Small-businesses owners in Eastern Pennsylvania don't have to clean out their bank accounts to take advantage of some of the free resources in the region.
From counsel to training to lists of resources, there is plenty of opportunity to learn without necessarily denting the bottom line.
One such resource is Lehigh Valley Service Corps of Retired Executives, where retired businessman Glenn Cheney mentors startups and struggling small-business owners who call the volunteer organization for assistance.
"I have counseled people who wanted to start RV parks, bike shops, restaurants, retail shops and even biological testing labs. … The type of people that come to us defy description. It is everything you can imagine," said Cheney, who is one of dozens of business professionals, retired and not, providing free counseling, mentoring and resources as part of SCORE.
Cheney said that he has several key pieces of advice for business owners, including first finding your target market and, once you find that market, putting the business name out there.
Then, it is equally important to create a good business plan, stay up on the latest industry reports (one member of SCORE can supply business owners with such reports), get to know your competition and the services they offer and go online to do research.
Cheney recommended visiting the Lehigh Valley SCORE website and check out the most recent entrepreneur guide posted on the site under templates and tools.
"SCORE can provide direction on where to find this stuff to build your business plan, but we will not write your business plan," Cheney said. "However, we will certainly look at it, and tell you what areas need work."
The Greater Lehigh Valley has plenty of resources for business owners who may be just starting out or perhaps struggling to stay afloat. It is important to establish contact with people who are aware what resources are available, since there may be times a business owner may not have access to online resources or have the time to visit the library, where resources are plentiful.
Bethlehem-based Lehigh Valley Economic Development Corp. is one organization instrumental in guiding businesses. Its website has a comprehensive list with links to free or affordable resources.
There are links to organizations geared to providing assistance to small businesses, and links that give information on courses, workshops and sessions that are designed to guide entrepreneurs.
Robert Bilheimer, director of business retention and expansion at LVEDC, said there are many small business-oriented organizations in the region, including the Small Business Development Center, Ben Franklin Technology Partners of Northeastern Pennsylvania, Manufacturers Resource Center, Charter Partners, Community Action Committee of the Lehigh Valley, Small Business Council and Greater Lehigh Valley Chamber of Commerce.

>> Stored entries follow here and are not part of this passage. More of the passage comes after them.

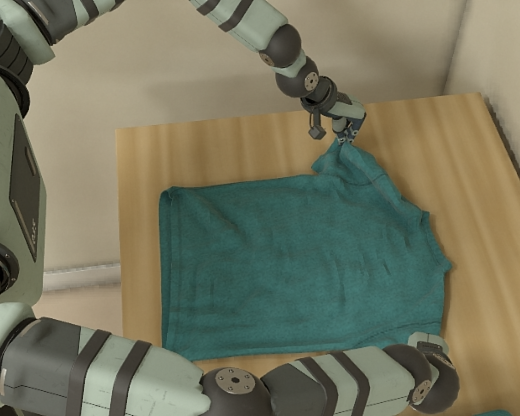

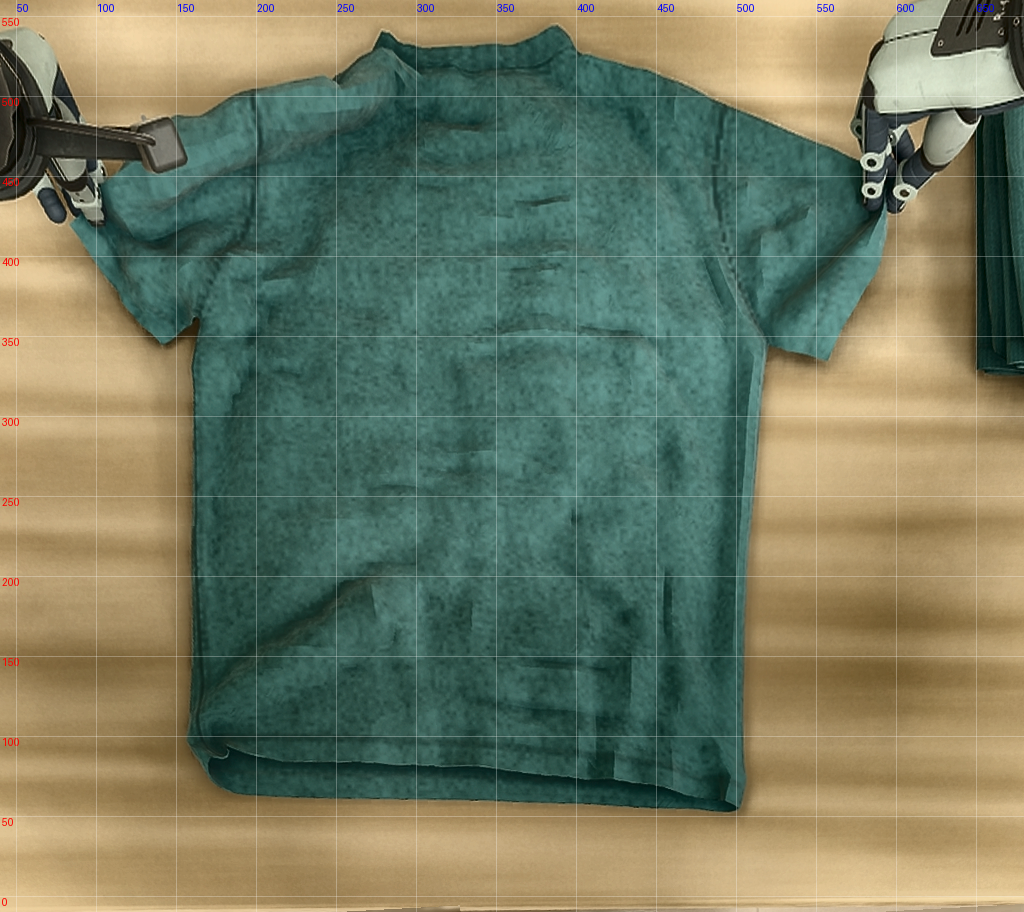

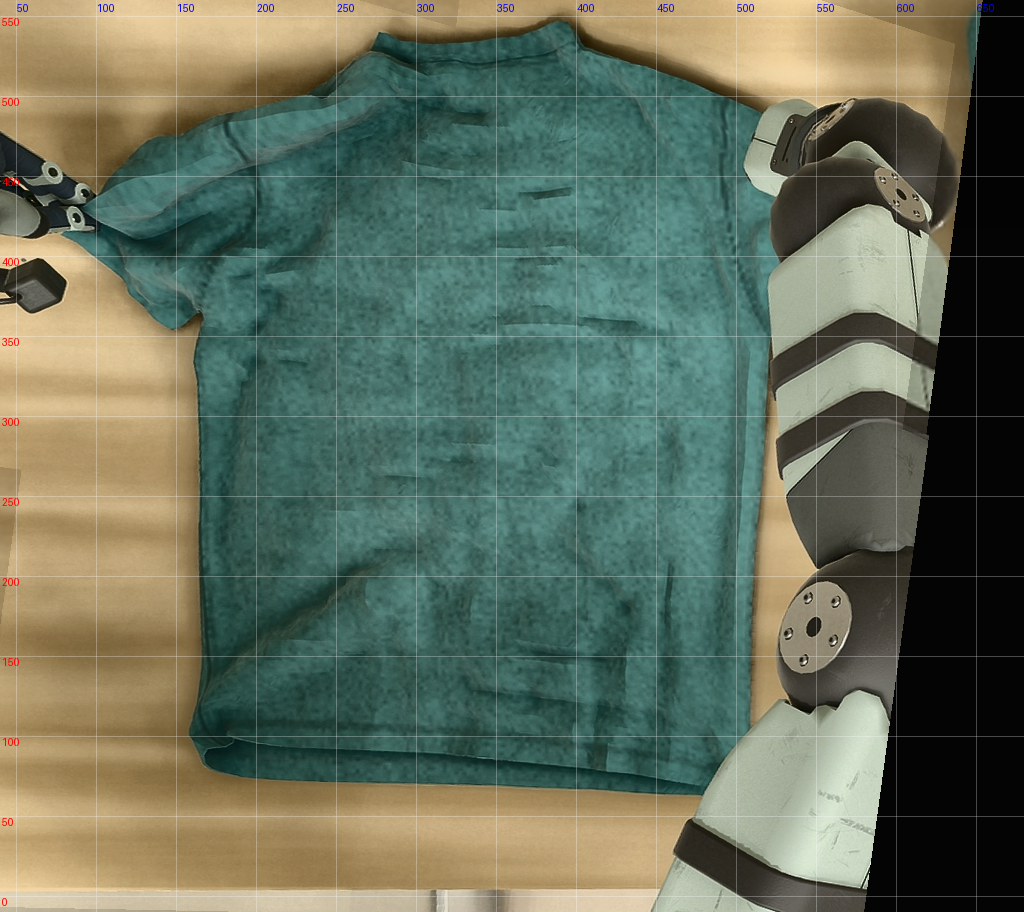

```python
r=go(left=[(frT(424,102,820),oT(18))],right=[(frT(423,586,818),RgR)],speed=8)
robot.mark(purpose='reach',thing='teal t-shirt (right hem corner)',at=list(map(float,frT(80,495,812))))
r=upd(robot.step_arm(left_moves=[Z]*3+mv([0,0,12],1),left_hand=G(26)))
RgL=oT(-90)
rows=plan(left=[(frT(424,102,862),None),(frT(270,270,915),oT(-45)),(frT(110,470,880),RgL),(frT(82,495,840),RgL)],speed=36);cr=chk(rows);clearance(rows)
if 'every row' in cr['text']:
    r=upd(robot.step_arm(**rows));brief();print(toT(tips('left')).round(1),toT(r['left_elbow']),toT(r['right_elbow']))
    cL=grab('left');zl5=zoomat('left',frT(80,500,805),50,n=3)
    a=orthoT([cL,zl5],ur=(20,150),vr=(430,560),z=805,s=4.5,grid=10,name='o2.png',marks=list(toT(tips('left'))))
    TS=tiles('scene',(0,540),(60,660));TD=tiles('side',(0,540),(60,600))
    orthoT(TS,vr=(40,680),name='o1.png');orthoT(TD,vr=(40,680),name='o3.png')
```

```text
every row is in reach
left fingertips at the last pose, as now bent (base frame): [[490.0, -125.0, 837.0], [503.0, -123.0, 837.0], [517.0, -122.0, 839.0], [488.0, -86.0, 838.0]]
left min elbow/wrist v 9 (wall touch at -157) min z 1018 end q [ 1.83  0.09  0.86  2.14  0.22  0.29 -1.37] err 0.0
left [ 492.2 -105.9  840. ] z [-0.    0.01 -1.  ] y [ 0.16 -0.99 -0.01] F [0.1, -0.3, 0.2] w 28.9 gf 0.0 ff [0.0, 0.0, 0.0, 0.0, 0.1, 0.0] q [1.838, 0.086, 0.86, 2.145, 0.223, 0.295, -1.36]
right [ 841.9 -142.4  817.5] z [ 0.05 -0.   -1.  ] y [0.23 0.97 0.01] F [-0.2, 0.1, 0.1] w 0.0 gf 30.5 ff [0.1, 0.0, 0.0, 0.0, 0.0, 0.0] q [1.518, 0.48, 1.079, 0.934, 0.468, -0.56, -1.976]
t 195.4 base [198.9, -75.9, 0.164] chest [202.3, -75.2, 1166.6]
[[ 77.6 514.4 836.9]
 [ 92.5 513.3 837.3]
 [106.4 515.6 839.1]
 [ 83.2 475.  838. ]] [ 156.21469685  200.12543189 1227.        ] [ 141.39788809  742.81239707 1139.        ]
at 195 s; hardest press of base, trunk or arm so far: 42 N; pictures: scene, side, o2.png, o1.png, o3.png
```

"We have ramped up our website, and it is our mission to connect business owners, point them in the appropriate direction because we want them to stay here in the Lehigh Valley and grow," said Bilheimer, adding that in his experience, businesses owners call with questions about location, capital and workforce issues.

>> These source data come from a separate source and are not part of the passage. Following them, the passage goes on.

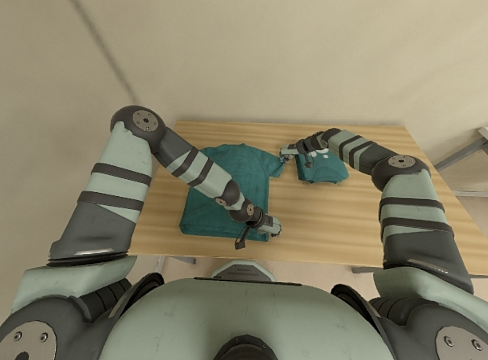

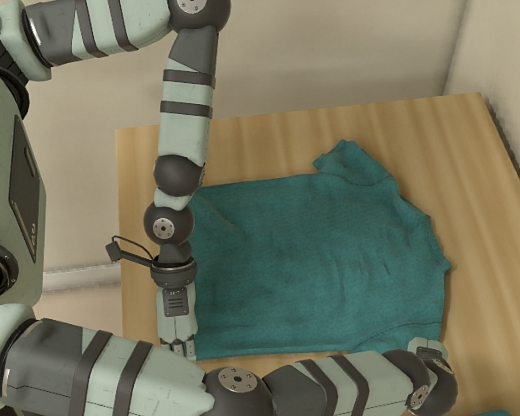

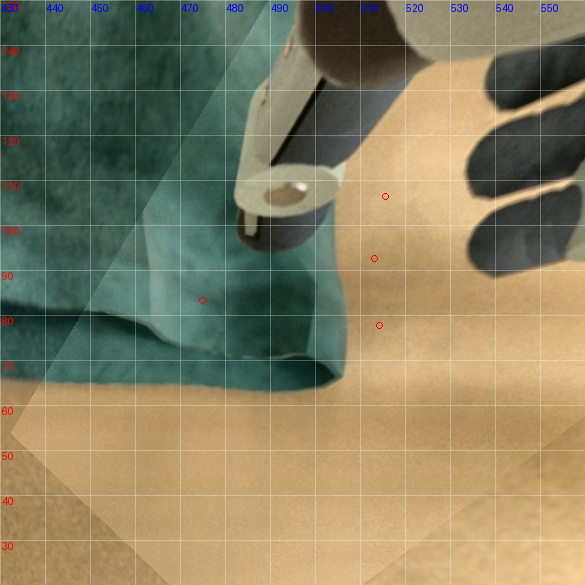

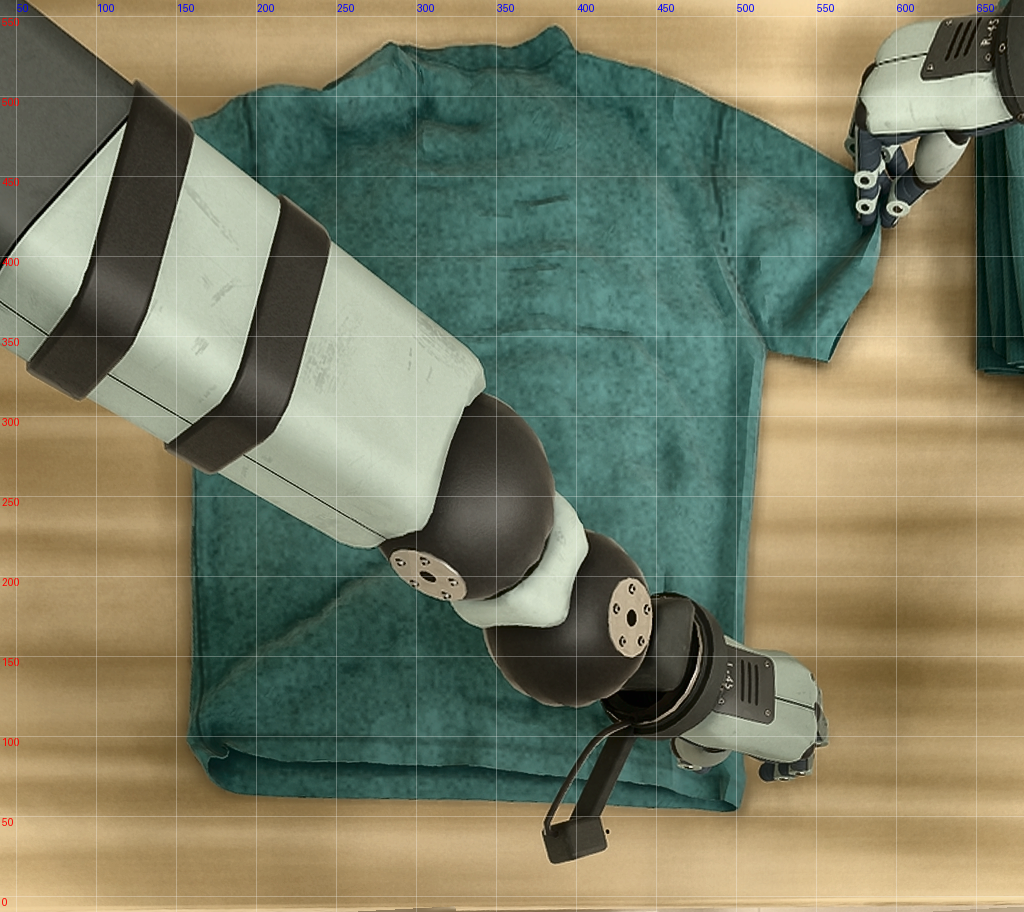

"We administer Small Business Administration loans here but there are other places that you can go. The Community Action Committee, for instance, has micro-loans to startup businesses," Bilheimer said.
In Reading, Mike Rivera, assistant vice president of small business services for the Greater Reading Chamber of Commerce & Industry, said that Berks County has many small-business resources.
He said he sends businesses to organizations that include Kutztown University's SBDC, Latino Business Resource Center, Community First Fund and Innovation Transfer Network.
"The chamber's website can offer a lot of great resources without having to make calls, but there are really a lot of resources and programs out there," Rivera said. "Social networking, face-to-face contact are all very important. It is a lot easier to network than do cold calling."
At Ben Franklin Technology Partners in Bethlehem, Laura Eppler, director of marketing, said early stage companies with an emphasis in the technology field can contact Ben Franklin Partners for a free consultation session and financial assistance.
"We help early stage companies through the loan process, but we also offer endorsements to get investors to take a second look at the company," she said.
Also in Bethlehem, associate director Mary Beth Zingone of the Lehigh University SBDC said that the center, aside from helping business owners with their business plans and grant funding, frequently offers seminars, expos and workshops.
In the fall, the Small Business Administration hosts a business resource expo, usually held at the ArtsQuest Center at SteelStacks in Bethlehem.
"There are lots of seminars going on or coming up, some on compliance issues, international trade issues, government marketing seminars, and our monthly First Step program detailing licensing and business funding," Zingone said.
Alan Jennings, executive director of CACLV, said the committee helps about 20 to 30 businesses get started per year. It has made loans to about a dozen businesses each year and also provides technical assistance for entrepreneurial dreams, he added.
"We are working with people who are not connected through normal mainstream systems," Jennings said. "Almost all of them are low- to moderate-income or located in a low- to moderate-income area or are people of color."
These businesses include those in the retail, service and manufacturing industries, he said.
Lehigh Valley Business staff writer Brian Pedersen contributed to this report.